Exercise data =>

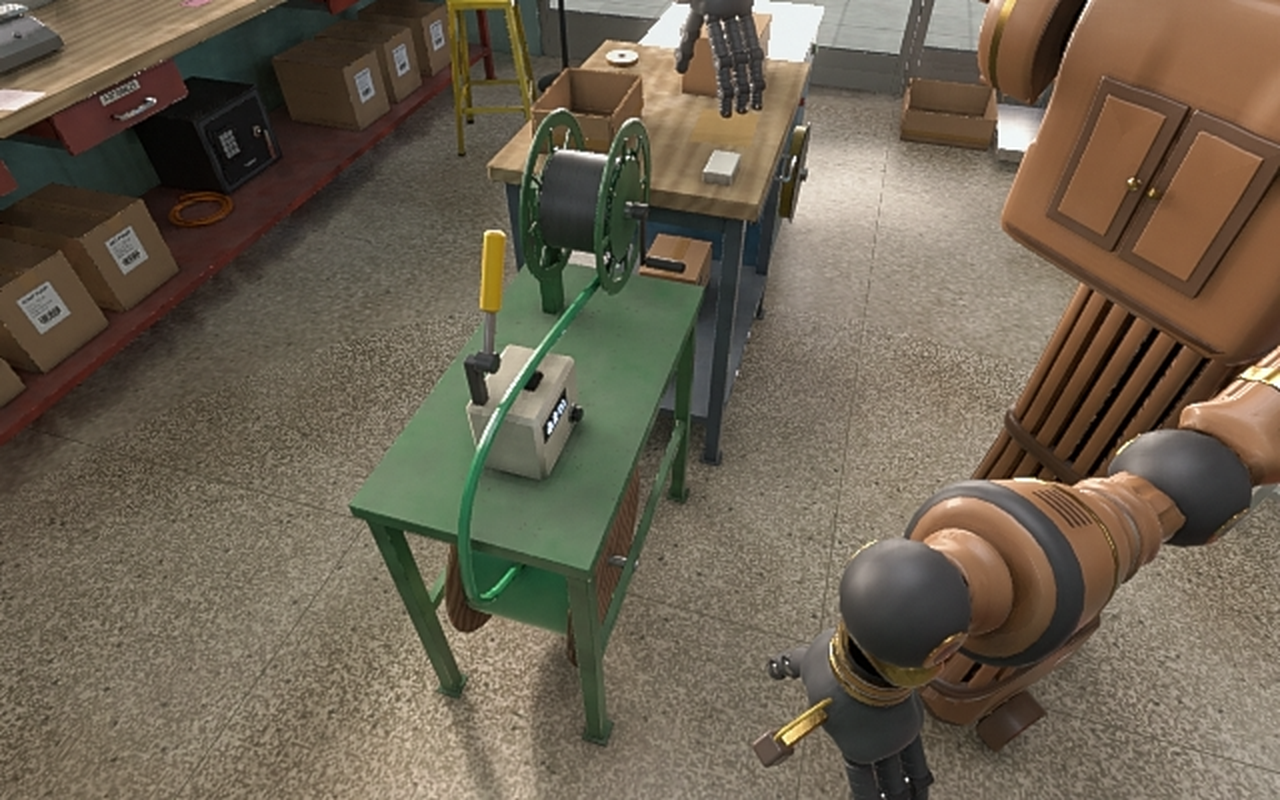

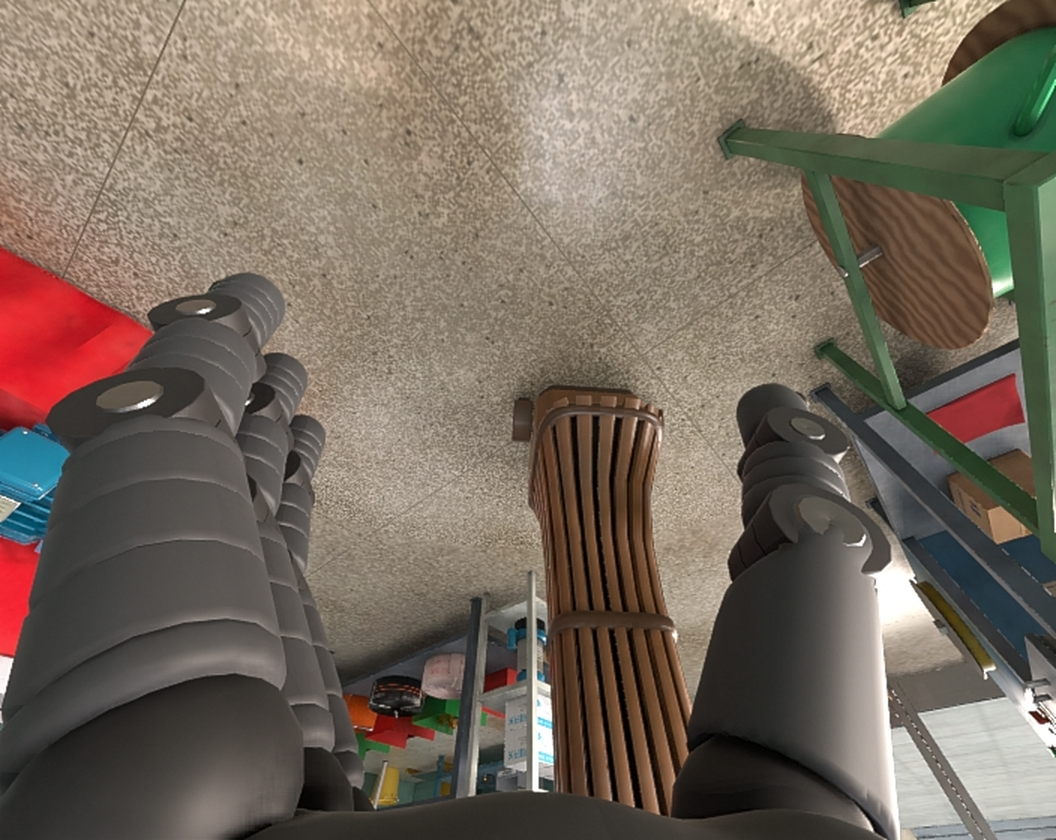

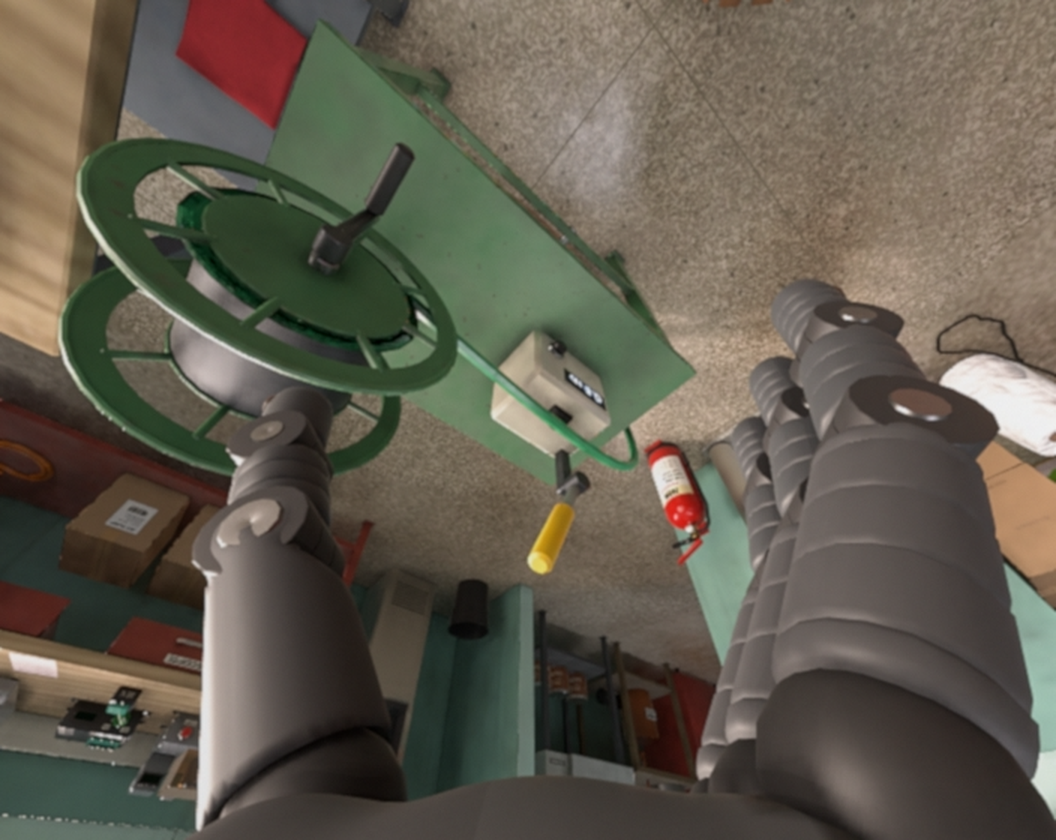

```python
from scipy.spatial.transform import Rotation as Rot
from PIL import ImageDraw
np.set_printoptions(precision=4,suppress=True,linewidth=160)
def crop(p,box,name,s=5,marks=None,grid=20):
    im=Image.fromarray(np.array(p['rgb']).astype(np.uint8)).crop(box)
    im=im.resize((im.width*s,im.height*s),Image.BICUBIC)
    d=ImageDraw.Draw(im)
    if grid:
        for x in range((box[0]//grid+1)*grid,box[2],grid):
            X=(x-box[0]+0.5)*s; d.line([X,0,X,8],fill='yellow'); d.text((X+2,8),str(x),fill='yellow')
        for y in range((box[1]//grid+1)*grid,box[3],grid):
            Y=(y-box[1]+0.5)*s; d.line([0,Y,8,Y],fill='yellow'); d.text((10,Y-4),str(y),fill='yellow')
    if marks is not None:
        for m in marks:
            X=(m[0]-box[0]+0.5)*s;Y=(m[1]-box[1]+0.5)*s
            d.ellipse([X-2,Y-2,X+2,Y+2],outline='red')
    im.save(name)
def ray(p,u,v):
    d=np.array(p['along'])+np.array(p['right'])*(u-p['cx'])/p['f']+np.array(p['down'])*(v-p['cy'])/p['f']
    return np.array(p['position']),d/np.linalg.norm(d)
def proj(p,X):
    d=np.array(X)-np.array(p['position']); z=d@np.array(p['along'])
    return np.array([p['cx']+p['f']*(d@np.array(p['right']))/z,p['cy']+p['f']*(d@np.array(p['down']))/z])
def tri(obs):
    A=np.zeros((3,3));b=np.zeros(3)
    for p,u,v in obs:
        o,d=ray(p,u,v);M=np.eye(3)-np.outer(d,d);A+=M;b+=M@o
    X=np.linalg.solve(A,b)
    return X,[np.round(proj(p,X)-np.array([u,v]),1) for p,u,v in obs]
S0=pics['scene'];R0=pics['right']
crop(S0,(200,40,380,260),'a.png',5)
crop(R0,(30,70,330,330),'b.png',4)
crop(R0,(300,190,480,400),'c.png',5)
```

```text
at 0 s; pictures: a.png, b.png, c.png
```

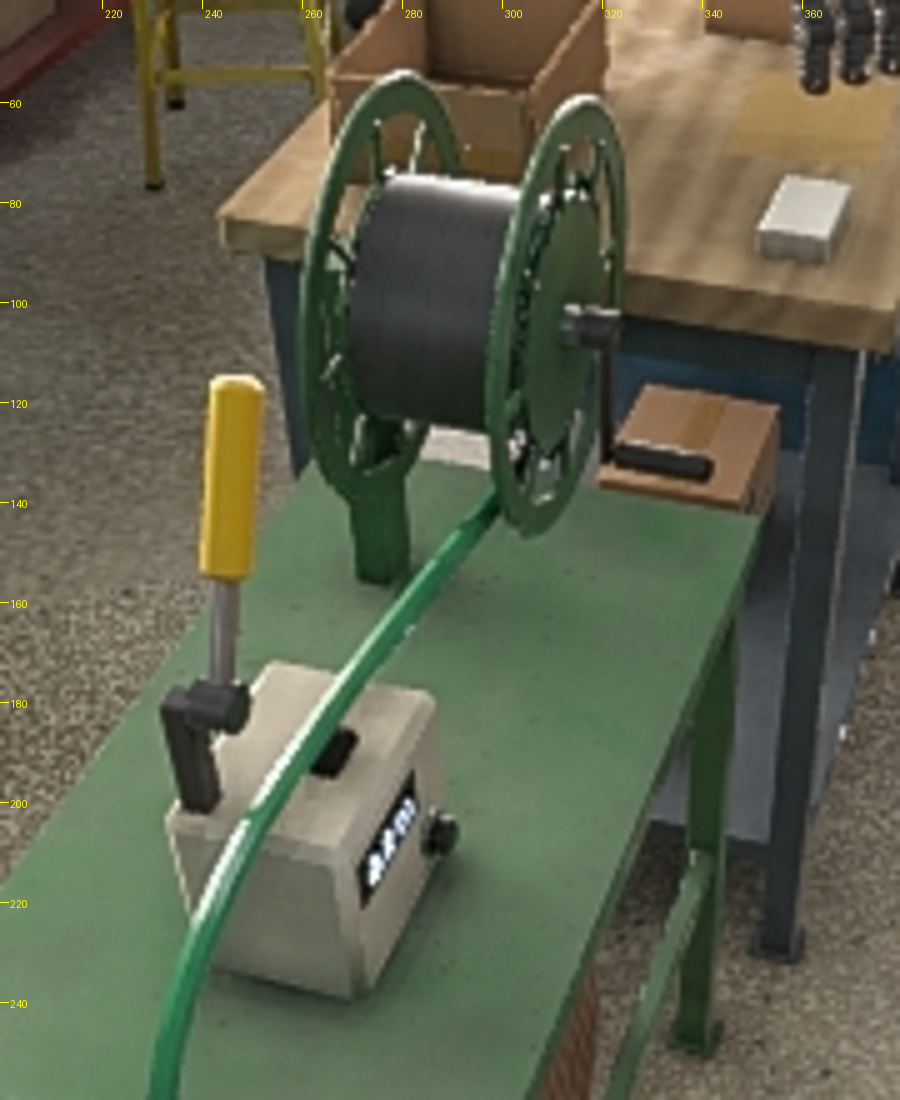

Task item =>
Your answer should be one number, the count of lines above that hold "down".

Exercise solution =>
2